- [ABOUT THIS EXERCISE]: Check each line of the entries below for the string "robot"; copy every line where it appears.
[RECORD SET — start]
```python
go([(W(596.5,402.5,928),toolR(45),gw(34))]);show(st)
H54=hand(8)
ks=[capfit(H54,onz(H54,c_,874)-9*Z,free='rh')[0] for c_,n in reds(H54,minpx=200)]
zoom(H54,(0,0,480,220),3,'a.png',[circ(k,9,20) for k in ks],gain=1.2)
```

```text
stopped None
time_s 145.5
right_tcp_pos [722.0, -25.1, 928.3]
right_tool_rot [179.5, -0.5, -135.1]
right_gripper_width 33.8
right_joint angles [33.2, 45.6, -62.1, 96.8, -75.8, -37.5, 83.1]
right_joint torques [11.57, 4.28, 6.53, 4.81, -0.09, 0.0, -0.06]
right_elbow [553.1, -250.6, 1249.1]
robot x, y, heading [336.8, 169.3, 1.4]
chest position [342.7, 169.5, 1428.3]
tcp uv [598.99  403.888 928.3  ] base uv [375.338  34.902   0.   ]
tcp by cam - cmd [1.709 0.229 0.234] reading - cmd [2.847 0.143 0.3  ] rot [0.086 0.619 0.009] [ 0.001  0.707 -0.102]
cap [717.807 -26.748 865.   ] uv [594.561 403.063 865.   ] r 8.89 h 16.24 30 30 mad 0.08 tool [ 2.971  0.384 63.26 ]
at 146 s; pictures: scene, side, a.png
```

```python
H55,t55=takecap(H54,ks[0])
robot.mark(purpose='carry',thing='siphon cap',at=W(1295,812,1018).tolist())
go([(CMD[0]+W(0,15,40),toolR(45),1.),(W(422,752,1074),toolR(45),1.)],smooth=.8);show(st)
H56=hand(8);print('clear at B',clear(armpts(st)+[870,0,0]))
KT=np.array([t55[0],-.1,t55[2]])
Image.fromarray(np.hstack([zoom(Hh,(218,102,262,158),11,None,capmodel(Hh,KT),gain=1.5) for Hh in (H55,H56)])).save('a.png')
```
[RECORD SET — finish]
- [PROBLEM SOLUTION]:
robot x, y, heading [336.8, 169.3, 1.4]
robot.mark(purpose='carry',thing='siphon cap',at=W(1295,812,1018).tolist())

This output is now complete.